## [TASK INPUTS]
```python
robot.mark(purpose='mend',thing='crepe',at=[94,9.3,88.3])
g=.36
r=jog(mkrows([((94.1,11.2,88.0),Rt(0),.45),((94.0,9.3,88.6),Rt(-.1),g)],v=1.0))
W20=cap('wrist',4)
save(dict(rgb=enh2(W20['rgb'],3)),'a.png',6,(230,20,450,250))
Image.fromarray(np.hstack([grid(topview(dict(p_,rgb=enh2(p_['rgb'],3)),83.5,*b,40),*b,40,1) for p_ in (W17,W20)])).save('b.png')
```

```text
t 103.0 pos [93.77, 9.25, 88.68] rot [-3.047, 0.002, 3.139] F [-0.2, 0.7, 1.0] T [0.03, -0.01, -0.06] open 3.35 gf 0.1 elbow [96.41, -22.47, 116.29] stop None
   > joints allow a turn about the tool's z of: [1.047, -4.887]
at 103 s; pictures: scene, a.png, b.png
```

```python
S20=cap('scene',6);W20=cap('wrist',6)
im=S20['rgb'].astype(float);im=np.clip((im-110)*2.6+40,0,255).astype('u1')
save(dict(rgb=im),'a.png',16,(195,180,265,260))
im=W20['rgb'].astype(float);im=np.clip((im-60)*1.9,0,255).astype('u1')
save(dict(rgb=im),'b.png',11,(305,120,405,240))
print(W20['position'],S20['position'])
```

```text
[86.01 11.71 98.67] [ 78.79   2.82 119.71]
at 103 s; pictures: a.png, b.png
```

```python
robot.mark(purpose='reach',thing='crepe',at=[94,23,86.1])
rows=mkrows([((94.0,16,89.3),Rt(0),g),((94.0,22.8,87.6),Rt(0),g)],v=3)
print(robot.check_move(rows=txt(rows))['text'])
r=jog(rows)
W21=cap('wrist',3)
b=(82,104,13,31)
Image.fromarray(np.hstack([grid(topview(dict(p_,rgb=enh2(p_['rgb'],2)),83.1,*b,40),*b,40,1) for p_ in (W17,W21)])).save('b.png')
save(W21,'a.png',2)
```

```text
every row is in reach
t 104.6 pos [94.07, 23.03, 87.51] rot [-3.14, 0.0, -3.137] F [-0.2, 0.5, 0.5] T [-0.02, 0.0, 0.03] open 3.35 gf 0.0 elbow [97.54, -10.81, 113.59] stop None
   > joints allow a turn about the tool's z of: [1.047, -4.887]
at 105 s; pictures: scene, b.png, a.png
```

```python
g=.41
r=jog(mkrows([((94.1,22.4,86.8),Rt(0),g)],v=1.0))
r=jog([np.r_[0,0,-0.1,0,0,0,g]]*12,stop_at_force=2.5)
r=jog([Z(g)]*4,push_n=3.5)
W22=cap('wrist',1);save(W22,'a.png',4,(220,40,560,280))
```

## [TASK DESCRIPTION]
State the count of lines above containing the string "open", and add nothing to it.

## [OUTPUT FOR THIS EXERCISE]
2